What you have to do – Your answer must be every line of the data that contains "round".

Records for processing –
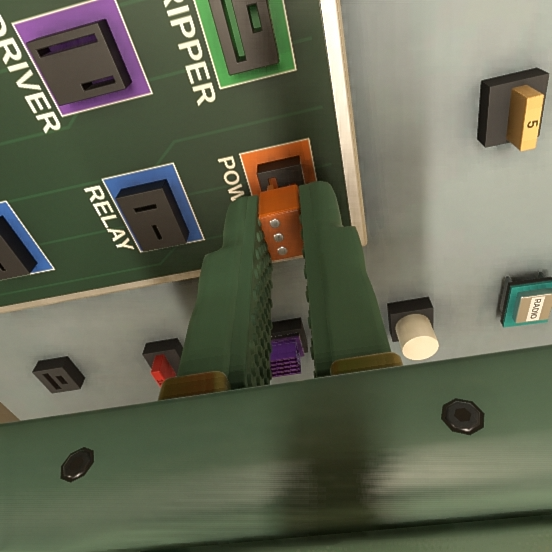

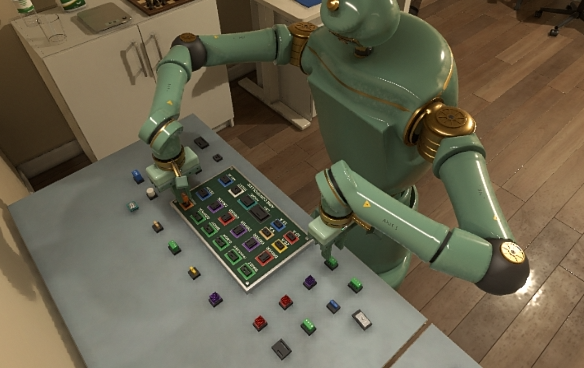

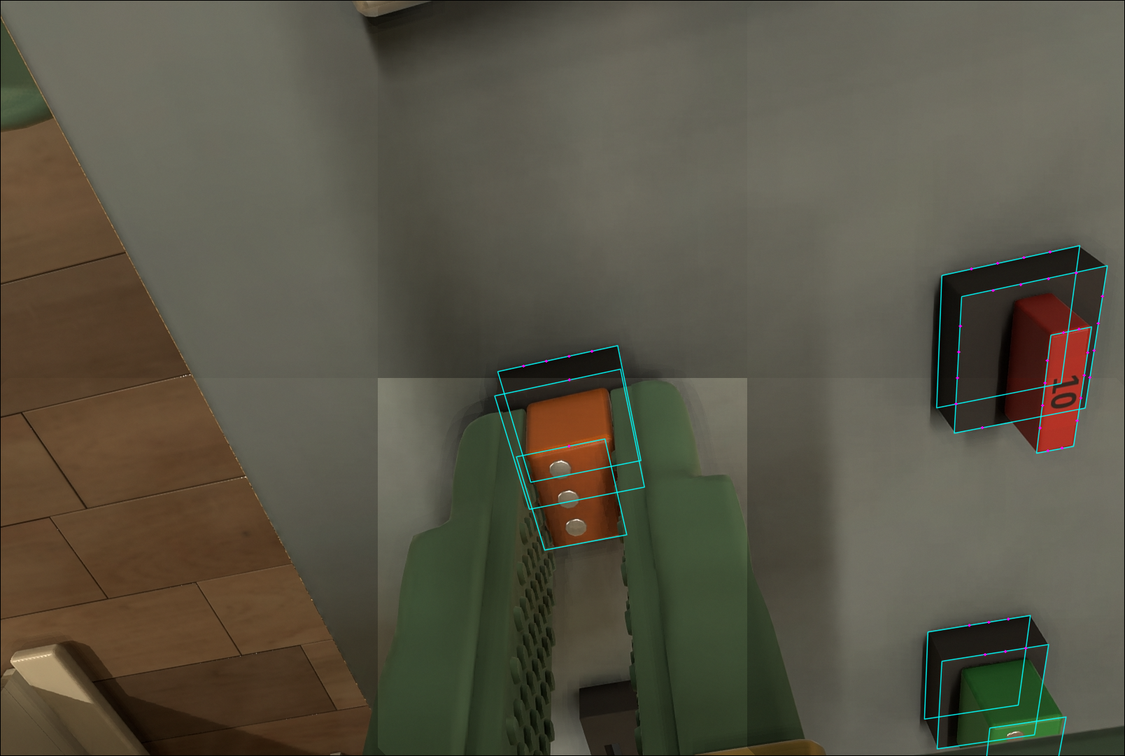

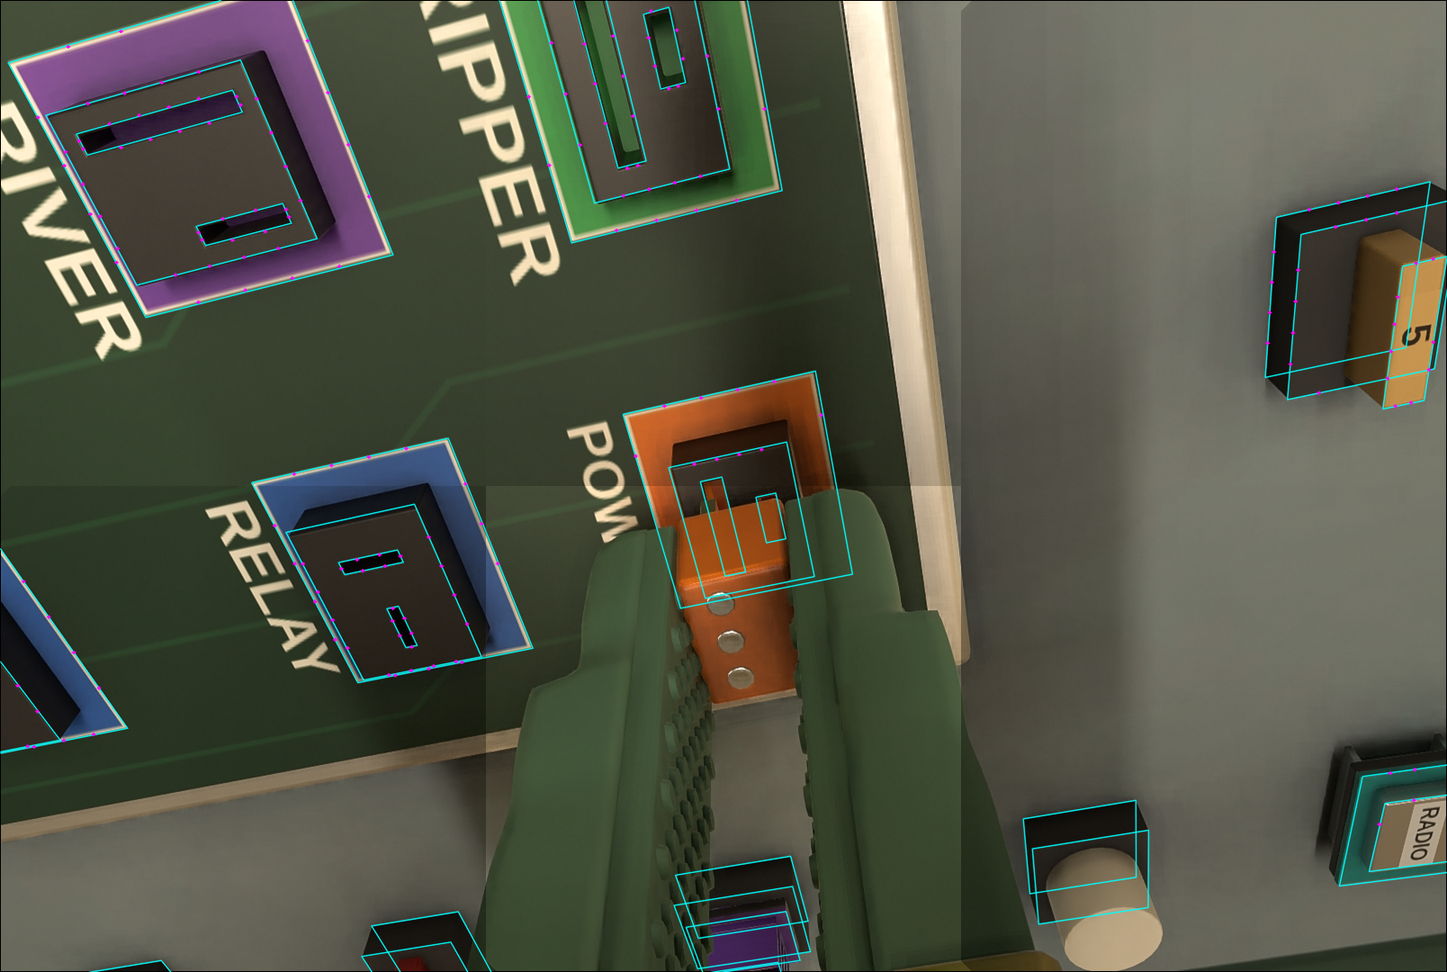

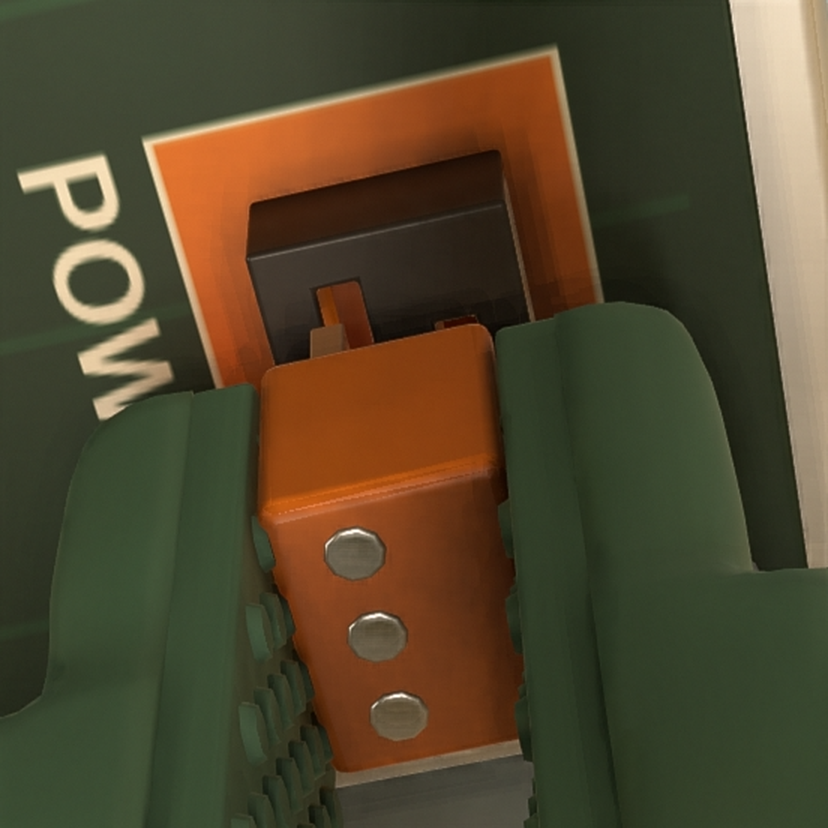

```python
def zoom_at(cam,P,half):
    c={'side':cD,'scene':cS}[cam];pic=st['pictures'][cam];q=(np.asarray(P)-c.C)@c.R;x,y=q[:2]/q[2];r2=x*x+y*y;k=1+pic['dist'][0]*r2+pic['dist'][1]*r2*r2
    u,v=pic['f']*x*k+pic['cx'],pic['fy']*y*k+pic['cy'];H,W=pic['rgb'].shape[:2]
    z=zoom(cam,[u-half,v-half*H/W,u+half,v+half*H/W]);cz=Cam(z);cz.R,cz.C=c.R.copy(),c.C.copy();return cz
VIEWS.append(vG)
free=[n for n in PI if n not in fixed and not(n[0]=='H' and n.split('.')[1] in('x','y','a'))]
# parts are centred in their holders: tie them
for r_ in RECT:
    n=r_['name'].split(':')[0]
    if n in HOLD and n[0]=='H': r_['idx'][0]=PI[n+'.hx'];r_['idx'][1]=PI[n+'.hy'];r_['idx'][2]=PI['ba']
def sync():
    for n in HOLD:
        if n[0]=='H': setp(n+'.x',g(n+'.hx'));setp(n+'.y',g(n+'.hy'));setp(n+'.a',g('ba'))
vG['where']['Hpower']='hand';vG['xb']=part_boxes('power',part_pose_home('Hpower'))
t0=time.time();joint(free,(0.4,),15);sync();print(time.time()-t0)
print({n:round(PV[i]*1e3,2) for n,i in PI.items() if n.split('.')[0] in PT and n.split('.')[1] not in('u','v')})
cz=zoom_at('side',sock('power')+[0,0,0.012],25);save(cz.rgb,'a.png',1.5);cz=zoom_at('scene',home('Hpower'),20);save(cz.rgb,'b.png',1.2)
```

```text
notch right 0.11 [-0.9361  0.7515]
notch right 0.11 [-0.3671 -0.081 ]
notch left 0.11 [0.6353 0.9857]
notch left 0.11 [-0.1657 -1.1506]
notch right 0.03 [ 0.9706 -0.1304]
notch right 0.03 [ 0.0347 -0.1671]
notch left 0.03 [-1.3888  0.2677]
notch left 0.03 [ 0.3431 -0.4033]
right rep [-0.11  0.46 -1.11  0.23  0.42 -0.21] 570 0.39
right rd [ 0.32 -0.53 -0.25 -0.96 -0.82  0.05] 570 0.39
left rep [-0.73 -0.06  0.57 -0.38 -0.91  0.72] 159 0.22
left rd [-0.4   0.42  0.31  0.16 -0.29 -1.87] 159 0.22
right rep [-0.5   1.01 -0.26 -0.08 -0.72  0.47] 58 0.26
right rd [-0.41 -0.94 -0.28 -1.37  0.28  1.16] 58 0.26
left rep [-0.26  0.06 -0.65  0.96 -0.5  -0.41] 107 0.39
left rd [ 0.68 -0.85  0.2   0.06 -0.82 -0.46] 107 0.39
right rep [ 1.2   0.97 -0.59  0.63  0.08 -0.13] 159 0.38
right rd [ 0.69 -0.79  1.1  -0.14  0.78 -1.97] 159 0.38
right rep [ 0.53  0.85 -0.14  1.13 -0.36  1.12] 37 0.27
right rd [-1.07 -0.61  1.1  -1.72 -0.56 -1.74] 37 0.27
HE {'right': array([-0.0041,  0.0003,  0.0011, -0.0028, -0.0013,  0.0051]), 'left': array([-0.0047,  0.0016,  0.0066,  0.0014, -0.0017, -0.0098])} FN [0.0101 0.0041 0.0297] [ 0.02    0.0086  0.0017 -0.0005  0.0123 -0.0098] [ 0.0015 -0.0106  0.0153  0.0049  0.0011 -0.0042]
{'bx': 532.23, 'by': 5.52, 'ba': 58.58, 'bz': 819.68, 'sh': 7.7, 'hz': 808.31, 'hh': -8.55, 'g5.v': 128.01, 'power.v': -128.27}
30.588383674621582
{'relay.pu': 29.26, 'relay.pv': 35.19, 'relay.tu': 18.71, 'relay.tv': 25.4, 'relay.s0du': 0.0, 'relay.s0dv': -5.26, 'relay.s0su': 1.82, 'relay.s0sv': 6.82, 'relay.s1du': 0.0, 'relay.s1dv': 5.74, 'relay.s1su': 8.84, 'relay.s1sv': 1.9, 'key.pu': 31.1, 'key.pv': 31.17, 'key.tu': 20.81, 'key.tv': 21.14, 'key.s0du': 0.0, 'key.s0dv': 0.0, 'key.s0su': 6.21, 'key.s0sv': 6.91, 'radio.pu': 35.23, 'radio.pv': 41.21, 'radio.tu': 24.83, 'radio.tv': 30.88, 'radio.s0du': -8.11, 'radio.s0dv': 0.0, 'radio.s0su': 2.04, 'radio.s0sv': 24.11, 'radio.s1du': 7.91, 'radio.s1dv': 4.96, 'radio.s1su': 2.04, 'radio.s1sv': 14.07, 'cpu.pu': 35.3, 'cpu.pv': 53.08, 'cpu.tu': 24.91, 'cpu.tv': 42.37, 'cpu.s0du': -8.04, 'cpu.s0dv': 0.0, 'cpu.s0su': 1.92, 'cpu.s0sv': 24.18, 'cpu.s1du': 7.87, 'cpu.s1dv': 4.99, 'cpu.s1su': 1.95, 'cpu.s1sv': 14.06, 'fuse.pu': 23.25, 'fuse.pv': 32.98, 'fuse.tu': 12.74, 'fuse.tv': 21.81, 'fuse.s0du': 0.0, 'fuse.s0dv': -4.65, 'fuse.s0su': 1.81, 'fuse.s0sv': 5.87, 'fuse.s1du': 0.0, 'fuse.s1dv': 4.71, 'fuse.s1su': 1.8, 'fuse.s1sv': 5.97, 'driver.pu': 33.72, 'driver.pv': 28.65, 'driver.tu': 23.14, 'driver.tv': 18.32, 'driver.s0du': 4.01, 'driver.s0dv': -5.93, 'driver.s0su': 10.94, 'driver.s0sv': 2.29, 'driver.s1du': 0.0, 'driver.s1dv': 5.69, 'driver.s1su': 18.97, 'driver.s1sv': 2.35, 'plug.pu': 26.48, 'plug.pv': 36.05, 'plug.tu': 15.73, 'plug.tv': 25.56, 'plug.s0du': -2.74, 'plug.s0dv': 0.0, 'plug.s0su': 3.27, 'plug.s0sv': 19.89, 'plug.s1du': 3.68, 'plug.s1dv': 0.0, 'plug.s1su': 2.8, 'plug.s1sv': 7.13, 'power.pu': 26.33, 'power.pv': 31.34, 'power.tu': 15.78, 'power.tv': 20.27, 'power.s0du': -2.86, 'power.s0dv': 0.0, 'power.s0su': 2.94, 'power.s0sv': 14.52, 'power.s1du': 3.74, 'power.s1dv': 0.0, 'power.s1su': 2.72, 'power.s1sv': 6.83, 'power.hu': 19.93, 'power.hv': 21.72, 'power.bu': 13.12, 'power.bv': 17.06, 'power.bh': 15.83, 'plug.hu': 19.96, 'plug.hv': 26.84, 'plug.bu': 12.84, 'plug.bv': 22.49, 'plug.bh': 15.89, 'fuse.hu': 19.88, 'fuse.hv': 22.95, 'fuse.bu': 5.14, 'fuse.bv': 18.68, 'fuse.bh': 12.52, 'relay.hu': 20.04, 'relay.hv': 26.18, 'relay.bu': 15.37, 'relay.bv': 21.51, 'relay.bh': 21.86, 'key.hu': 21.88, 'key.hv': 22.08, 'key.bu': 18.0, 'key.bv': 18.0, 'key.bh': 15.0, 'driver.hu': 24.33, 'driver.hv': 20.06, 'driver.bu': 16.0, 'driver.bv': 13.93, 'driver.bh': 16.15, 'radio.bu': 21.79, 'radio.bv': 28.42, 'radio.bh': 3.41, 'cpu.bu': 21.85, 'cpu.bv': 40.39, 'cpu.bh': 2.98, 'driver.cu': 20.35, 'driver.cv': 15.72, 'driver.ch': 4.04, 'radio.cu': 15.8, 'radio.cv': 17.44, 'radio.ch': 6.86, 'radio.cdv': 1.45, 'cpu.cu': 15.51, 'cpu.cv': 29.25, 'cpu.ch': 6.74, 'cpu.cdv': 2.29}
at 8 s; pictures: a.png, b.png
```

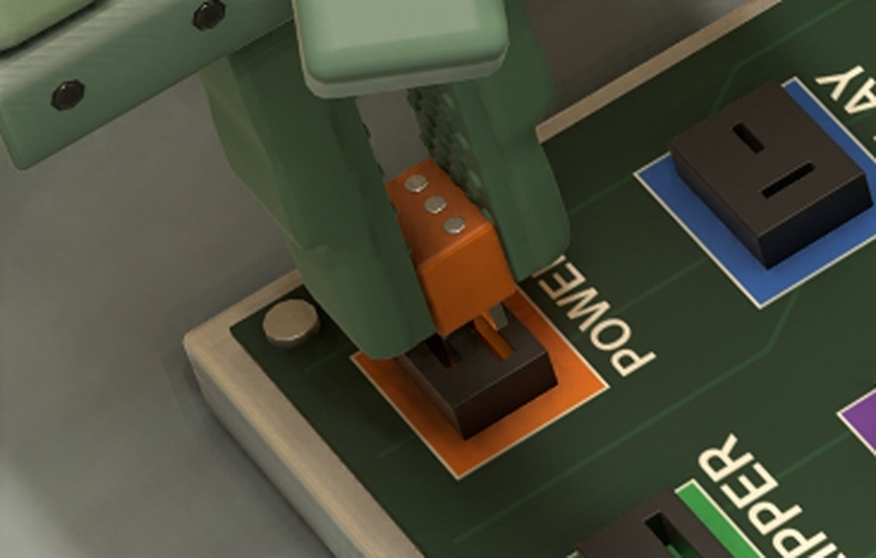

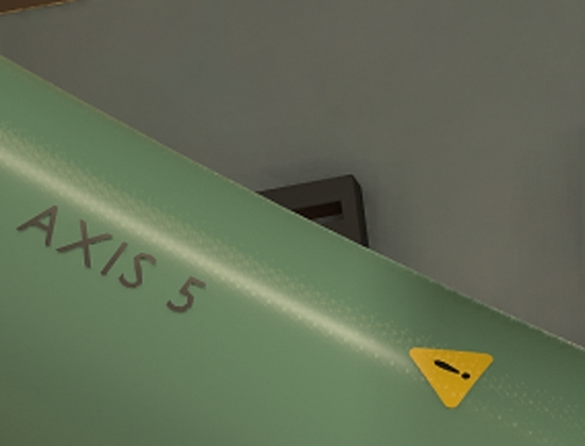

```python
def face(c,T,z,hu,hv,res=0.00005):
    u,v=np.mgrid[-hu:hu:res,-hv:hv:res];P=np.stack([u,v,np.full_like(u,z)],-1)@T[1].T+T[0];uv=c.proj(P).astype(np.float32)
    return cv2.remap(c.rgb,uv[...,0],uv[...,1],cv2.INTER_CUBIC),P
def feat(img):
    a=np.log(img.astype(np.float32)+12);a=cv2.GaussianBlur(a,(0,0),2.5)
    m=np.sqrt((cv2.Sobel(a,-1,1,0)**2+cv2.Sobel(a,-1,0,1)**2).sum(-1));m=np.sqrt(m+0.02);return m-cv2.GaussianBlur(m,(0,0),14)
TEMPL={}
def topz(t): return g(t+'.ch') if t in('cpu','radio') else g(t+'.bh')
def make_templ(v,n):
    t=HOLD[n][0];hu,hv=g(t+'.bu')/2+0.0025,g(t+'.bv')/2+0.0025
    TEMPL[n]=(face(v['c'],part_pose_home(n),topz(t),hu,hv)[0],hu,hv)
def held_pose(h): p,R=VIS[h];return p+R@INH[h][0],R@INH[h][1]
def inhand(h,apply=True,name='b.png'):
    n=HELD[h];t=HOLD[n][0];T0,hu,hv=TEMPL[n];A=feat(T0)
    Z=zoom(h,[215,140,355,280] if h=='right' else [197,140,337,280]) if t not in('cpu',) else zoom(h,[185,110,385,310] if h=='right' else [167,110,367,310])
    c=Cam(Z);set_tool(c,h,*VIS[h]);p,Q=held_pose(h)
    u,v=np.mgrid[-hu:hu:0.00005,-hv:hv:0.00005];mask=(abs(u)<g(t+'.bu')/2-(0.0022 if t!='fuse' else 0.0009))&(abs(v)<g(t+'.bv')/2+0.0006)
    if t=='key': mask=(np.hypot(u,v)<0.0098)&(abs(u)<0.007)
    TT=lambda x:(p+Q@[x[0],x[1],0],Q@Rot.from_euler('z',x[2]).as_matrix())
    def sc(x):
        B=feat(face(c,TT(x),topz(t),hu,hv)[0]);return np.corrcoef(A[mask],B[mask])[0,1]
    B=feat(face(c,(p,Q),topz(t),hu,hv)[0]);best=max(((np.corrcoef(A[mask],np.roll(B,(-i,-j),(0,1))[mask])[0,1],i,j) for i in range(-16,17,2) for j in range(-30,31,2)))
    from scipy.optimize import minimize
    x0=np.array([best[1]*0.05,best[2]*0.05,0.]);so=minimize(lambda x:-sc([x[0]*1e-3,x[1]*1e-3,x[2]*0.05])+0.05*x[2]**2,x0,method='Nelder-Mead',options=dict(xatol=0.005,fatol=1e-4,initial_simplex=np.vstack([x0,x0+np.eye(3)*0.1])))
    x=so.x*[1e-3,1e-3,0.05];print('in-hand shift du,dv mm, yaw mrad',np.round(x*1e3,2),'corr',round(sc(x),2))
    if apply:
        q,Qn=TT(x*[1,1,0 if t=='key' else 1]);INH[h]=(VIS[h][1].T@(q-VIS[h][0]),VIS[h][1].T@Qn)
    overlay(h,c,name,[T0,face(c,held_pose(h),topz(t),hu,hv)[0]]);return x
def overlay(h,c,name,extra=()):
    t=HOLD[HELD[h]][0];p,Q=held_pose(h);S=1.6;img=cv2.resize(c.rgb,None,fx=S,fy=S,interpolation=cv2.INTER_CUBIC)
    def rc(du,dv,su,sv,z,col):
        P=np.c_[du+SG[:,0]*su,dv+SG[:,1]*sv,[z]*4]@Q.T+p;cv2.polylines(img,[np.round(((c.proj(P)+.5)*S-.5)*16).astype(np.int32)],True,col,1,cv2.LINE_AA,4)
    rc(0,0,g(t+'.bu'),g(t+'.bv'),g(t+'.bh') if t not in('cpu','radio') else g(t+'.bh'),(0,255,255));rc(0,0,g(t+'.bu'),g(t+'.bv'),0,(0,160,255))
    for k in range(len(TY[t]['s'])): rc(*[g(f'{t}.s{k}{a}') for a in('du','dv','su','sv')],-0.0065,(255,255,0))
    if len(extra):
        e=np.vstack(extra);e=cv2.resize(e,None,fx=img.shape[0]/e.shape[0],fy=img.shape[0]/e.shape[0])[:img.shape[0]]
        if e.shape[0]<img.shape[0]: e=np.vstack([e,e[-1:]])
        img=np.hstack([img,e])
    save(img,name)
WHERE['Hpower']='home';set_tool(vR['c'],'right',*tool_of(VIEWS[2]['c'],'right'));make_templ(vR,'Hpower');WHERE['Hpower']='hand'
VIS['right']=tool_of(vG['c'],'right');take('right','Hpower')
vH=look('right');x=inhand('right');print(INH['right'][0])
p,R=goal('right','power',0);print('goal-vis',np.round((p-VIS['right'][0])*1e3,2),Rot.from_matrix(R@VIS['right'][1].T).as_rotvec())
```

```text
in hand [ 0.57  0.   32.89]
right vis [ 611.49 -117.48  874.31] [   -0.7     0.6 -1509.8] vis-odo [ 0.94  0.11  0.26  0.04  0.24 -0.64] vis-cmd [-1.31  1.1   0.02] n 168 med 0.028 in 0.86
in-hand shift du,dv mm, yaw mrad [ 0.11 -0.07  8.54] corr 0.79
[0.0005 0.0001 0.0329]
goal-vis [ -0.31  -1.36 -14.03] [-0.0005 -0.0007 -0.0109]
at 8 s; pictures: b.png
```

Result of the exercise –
print({n:round(PV[i]*1e3,2) for n,i in PI.items() if n.split('.')[0] in PT and n.split('.')[1] not in('u','v')})
    x=so.x*[1e-3,1e-3,0.05];print('in-hand shift du,dv mm, yaw mrad',np.round(x*1e3,2),'corr',round(sc(x),2))
        P=np.c_[du+SG[:,0]*su,dv+SG[:,1]*sv,[z]*4]@Q.T+p;cv2.polylines(img,[np.round(((c.proj(P)+.5)*S-.5)*16).astype(np.int32)],True,col,1,cv2.LINE_AA,4)
p,R=goal('right','power',0);print('goal-vis',np.round((p-VIS['right'][0])*1e3,2),Rot.from_matrix(R@VIS['right'][1].T).as_rotvec())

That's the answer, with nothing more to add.